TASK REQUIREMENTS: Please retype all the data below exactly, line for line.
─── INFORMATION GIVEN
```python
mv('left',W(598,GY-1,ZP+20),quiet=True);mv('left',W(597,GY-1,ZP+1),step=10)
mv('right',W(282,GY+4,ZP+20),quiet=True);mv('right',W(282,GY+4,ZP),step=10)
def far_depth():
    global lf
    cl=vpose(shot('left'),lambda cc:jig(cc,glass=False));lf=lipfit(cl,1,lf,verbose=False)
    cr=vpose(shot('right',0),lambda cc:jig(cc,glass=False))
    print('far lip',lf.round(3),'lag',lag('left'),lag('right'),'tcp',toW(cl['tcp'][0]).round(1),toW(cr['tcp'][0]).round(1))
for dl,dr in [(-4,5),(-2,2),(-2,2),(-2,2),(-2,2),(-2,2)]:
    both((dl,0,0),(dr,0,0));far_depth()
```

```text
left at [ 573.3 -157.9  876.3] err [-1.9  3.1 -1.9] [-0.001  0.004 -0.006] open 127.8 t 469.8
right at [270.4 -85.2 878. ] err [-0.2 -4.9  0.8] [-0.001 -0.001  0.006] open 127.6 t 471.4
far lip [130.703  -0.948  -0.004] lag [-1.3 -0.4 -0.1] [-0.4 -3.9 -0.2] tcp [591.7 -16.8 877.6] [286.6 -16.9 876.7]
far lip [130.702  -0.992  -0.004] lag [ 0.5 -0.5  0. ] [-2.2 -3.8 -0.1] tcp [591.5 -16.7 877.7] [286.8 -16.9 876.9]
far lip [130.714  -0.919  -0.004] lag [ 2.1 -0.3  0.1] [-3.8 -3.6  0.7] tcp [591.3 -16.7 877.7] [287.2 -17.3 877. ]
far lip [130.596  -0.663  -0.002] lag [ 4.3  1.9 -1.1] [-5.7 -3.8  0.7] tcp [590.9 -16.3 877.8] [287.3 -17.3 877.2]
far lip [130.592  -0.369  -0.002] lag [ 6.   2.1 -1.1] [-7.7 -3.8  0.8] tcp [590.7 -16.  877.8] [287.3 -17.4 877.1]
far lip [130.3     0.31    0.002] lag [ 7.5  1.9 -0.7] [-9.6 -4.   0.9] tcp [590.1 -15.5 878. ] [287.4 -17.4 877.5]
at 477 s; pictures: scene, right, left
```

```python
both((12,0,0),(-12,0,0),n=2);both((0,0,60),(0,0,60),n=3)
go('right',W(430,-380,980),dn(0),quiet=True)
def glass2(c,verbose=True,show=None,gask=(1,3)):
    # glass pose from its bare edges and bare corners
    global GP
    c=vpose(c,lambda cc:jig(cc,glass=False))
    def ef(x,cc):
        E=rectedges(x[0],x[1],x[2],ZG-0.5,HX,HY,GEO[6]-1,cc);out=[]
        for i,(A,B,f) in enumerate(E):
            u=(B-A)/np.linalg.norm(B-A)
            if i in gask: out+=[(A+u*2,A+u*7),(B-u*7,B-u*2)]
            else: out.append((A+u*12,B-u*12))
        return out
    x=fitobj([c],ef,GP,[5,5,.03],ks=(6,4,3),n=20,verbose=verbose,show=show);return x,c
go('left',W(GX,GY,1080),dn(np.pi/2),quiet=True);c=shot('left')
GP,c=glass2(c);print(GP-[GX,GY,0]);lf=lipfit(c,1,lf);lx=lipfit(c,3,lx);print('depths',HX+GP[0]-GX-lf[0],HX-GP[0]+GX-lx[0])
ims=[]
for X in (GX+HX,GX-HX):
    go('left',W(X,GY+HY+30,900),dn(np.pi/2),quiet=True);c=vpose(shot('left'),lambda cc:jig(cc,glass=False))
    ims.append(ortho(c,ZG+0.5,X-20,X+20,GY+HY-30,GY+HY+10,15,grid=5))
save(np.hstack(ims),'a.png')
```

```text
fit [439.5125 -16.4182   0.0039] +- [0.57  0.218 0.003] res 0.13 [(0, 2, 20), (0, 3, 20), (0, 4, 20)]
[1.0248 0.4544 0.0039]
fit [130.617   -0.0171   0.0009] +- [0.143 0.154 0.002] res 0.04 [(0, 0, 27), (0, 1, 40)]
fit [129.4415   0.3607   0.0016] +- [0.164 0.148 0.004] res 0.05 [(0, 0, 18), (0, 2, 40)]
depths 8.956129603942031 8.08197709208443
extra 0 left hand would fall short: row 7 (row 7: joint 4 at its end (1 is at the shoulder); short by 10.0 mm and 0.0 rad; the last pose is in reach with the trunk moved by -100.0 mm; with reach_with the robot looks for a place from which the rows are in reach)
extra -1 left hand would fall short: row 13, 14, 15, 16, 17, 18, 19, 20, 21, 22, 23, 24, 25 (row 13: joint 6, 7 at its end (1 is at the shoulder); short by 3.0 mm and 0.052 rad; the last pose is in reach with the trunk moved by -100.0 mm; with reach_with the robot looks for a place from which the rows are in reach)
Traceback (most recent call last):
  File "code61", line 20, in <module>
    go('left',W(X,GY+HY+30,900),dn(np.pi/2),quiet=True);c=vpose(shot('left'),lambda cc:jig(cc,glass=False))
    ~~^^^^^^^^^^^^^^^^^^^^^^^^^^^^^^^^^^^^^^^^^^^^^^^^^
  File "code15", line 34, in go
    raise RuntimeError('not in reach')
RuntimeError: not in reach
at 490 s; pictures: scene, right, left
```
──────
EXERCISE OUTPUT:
```python
mv('left',W(598,GY-1,ZP+20),quiet=True);mv('left',W(597,GY-1,ZP+1),step=10)
mv('right',W(282,GY+4,ZP+20),quiet=True);mv('right',W(282,GY+4,ZP),step=10)
def far_depth():
    global lf
    cl=vpose(shot('left'),lambda cc:jig(cc,glass=False));lf=lipfit(cl,1,lf,verbose=False)
    cr=vpose(shot('right',0),lambda cc:jig(cc,glass=False))
    print('far lip',lf.round(3),'lag',lag('left'),lag('right'),'tcp',toW(cl['tcp'][0]).round(1),toW(cr['tcp'][0]).round(1))
for dl,dr in [(-4,5),(-2,2),(-2,2),(-2,2),(-2,2),(-2,2)]:
    both((dl,0,0),(dr,0,0));far_depth()
```

```text
left at [ 573.3 -157.9  876.3] err [-1.9  3.1 -1.9] [-0.001  0.004 -0.006] open 127.8 t 469.8
right at [270.4 -85.2 878. ] err [-0.2 -4.9  0.8] [-0.001 -0.001  0.006] open 127.6 t 471.4
far lip [130.703  -0.948  -0.004] lag [-1.3 -0.4 -0.1] [-0.4 -3.9 -0.2] tcp [591.7 -16.8 877.6] [286.6 -16.9 876.7]
far lip [130.702  -0.992  -0.004] lag [ 0.5 -0.5  0. ] [-2.2 -3.8 -0.1] tcp [591.5 -16.7 877.7] [286.8 -16.9 876.9]
far lip [130.714  -0.919  -0.004] lag [ 2.1 -0.3  0.1] [-3.8 -3.6  0.7] tcp [591.3 -16.7 877.7] [287.2 -17.3 877. ]
far lip [130.596  -0.663  -0.002] lag [ 4.3  1.9 -1.1] [-5.7 -3.8  0.7] tcp [590.9 -16.3 877.8] [287.3 -17.3 877.2]
far lip [130.592  -0.369  -0.002] lag [ 6.   2.1 -1.1] [-7.7 -3.8  0.8] tcp [590.7 -16.  877.8] [287.3 -17.4 877.1]
far lip [130.3     0.31    0.002] lag [ 7.5  1.9 -0.7] [-9.6 -4.   0.9] tcp [590.1 -15.5 878. ] [287.4 -17.4 877.5]
at 477 s; pictures: scene, right, left
```

```python
both((12,0,0),(-12,0,0),n=2);both((0,0,60),(0,0,60),n=3)
go('right',W(430,-380,980),dn(0),quiet=True)
def glass2(c,verbose=True,show=None,gask=(1,3)):
    # glass pose from its bare edges and bare corners
    global GP
    c=vpose(c,lambda cc:jig(cc,glass=False))
    def ef(x,cc):
        E=rectedges(x[0],x[1],x[2],ZG-0.5,HX,HY,GEO[6]-1,cc);out=[]
        for i,(A,B,f) in enumerate(E):
            u=(B-A)/np.linalg.norm(B-A)
            if i in gask: out+=[(A+u*2,A+u*7),(B-u*7,B-u*2)]
            else: out.append((A+u*12,B-u*12))
        return out
    x=fitobj([c],ef,GP,[5,5,.03],ks=(6,4,3),n=20,verbose=verbose,show=show);return x,c
go('left',W(GX,GY,1080),dn(np.pi/2),quiet=True);c=shot('left')
GP,c=glass2(c);print(GP-[GX,GY,0]);lf=lipfit(c,1,lf);lx=lipfit(c,3,lx);print('depths',HX+GP[0]-GX-lf[0],HX-GP[0]+GX-lx[0])
ims=[]
for X in (GX+HX,GX-HX):
    go('left',W(X,GY+HY+30,900),dn(np.pi/2),quiet=True);c=vpose(shot('left'),lambda cc:jig(cc,glass=False))
    ims.append(ortho(c,ZG+0.5,X-20,X+20,GY+HY-30,GY+HY+10,15,grid=5))
save(np.hstack(ims),'a.png')
```

```text
fit [439.5125 -16.4182   0.0039] +- [0.57  0.218 0.003] res 0.13 [(0, 2, 20), (0, 3, 20), (0, 4, 20)]
[1.0248 0.4544 0.0039]
fit [130.617   -0.0171   0.0009] +- [0.143 0.154 0.002] res 0.04 [(0, 0, 27), (0, 1, 40)]
fit [129.4415   0.3607   0.0016] +- [0.164 0.148 0.004] res 0.05 [(0, 0, 18), (0, 2, 40)]
depths 8.956129603942031 8.08197709208443
extra 0 left hand would fall short: row 7 (row 7: joint 4 at its end (1 is at the shoulder); short by 10.0 mm and 0.0 rad; the last pose is in reach with the trunk moved by -100.0 mm; with reach_with the robot looks for a place from which the rows are in reach)
extra -1 left hand would fall short: row 13, 14, 15, 16, 17, 18, 19, 20, 21, 22, 23, 24, 25 (row 13: joint 6, 7 at its end (1 is at the shoulder); short by 3.0 mm and 0.052 rad; the last pose is in reach with the trunk moved by -100.0 mm; with reach_with the robot looks for a place from which the rows are in reach)
Traceback (most recent call last):
  File "code61", line 20, in <module>
    go('left',W(X,GY+HY+30,900),dn(np.pi/2),quiet=True);c=vpose(shot('left'),lambda cc:jig(cc,glass=False))
    ~~^^^^^^^^^^^^^^^^^^^^^^^^^^^^^^^^^^^^^^^^^^^^^^^^^
  File "code15", line 34, in go
    raise RuntimeError('not in reach')
RuntimeError: not in reach
at 490 s; pictures: scene, right, left
```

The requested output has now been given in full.